Desde a infância, nós, brasileiros, aprendemos que os dias 13 de maio devem ser celebrados, uma vez que foi nessa data, no ano de 1888, que a Princesa Isabel assinou a tão conhecida Lei Áurea, que pôs fim à escravidão no Brasil. Atualmente, sabemos que o uso da palavra “fim” no que diz respeito ao trabalho forçado dos africanos trazidos ao país é, no mínimo, questionável, já que os vestígios dessa prática até hoje permeiam nossa sociedade. Ainda assim, a Lei Áurea é um marco histórico nesse longo caminho da busca por igualdade, e vem daí a grande importância da mulher que a assinou, mas, afinal, qual era efetivamente a relação entre a Princesa Isabel e o movimento abolicionista?

Debate-se muito acerca do real espírito abolicionista da monarca que tornou ilegal a escravidão no Brasil. Teria Isabel agido pensando no bem estar dos escravos? É sabido que, nas últimas décadas do século 19, o fim da escravidão era já um caminho sem volta, por mais que a aristocracia escravocrata tentasse adiá-la, como fez no Brasil, último país das Américas a assinar a abolição.

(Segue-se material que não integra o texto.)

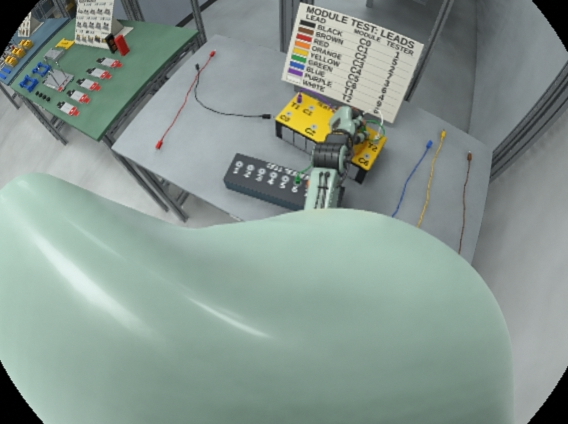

Mesmo com toda a oposição, o trem da liberdade alguma hora chegaria à estação, já que a pressão externa e interna pela abolição era muito forte. Dito isso, o fato de assinar essa lei pode ter sido, nos olhos de Isabel, um último suspiro na luta por manter firme a monarquia, outra instituição que, já na época, estava ruindo. Teria sido esse o único motivo para a ilustre atitude da princesa?

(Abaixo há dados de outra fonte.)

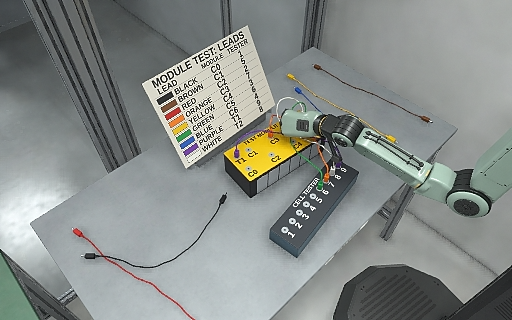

Para reacender essa discussão, novos documentos históricos parecem demonstrar um interesse da Princesa Isabel pela temática da escravidão para além da situação brasileira. Um deles é a carta na qual ela agradece pelos livros enviados a seus caros Vilarejos da Liberdade. Mas afinal o que eram esses vilarejos? Na África Ocidental Francesa, entre os anos de 1887 e 1910, os Vilarejos da Liberdade foram criados com um intuito inicialmente nobre: acolher os escravos libertos durante a abolição. No entanto, seu uso não demorou a corromper-se, e os vilarejos se tornaram celeiros de trabalho forçado para a administração francesa, que construía tais vilas próximas de seus centros de poder, e as organizava como prisões. As condições de vida e trabalho eram tão deploráveis que os trabalhadores que conseguiam escapar preferiam submeter-se a um patrão africano que voltar a servir os colonizadores franceses.

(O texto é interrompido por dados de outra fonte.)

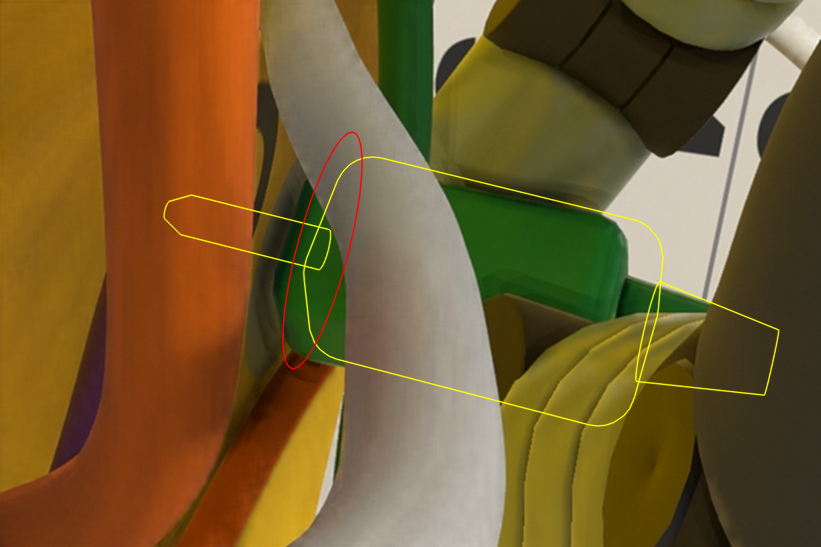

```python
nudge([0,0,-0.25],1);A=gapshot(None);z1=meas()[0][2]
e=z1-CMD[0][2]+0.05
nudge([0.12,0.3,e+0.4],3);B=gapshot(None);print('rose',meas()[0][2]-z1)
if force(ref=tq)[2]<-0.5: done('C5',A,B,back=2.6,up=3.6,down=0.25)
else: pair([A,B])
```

Por que esse documento é raro?

Novas informações trazem à luz aspectos que nos auxiliam a desvendar a complexidade dos personagens que povoam nossa história. Qual poderia ser, então, o interesse da Princesa Isabel pelos tais Vilarejos da Liberdade? Será que os estudou durante sua estadia na França? Talvez esse modelo de liberdade tenha-lhe interessado para ser aplicado no Brasil? Nesse caso, será que ela tinha conhecimento do real objetivo desses vilarejos? Todas essas perguntas sem resposta ainda geram grande intriga, contudo é um fato que a correspondência da monarca brasileira demonstra uma preocupação pelo assunto.